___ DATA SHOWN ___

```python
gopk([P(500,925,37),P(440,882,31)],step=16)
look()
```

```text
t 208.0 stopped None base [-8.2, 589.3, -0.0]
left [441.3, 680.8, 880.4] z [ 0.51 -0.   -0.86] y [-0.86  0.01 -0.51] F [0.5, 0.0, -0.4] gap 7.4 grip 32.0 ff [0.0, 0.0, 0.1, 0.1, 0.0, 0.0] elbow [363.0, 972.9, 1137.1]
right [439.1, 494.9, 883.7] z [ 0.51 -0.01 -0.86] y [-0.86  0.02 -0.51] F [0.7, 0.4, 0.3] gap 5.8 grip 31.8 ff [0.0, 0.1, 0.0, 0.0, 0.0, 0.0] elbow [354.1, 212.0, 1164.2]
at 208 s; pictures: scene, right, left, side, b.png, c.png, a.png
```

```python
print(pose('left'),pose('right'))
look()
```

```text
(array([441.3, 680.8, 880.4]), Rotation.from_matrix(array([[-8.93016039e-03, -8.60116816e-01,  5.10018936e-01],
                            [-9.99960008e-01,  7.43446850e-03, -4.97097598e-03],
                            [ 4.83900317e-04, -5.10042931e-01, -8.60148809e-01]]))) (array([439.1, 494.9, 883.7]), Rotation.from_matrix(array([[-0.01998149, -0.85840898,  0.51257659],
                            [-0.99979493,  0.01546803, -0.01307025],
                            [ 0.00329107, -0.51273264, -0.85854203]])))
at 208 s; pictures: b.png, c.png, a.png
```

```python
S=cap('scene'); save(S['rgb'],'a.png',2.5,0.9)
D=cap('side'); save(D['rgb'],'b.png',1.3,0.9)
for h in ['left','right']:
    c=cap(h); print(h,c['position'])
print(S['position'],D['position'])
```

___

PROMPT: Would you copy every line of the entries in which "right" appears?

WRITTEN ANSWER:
right [439.1, 494.9, 883.7] z [ 0.51 -0.01 -0.86] y [-0.86  0.02 -0.51] F [0.7, 0.4, 0.3] gap 5.8 grip 31.8 ff [0.0, 0.1, 0.0, 0.0, 0.0, 0.0] elbow [354.1, 212.0, 1164.2]
at 208 s; pictures: scene, right, left, side, b.png, c.png, a.png
print(pose('left'),pose('right'))
for h in ['left','right']:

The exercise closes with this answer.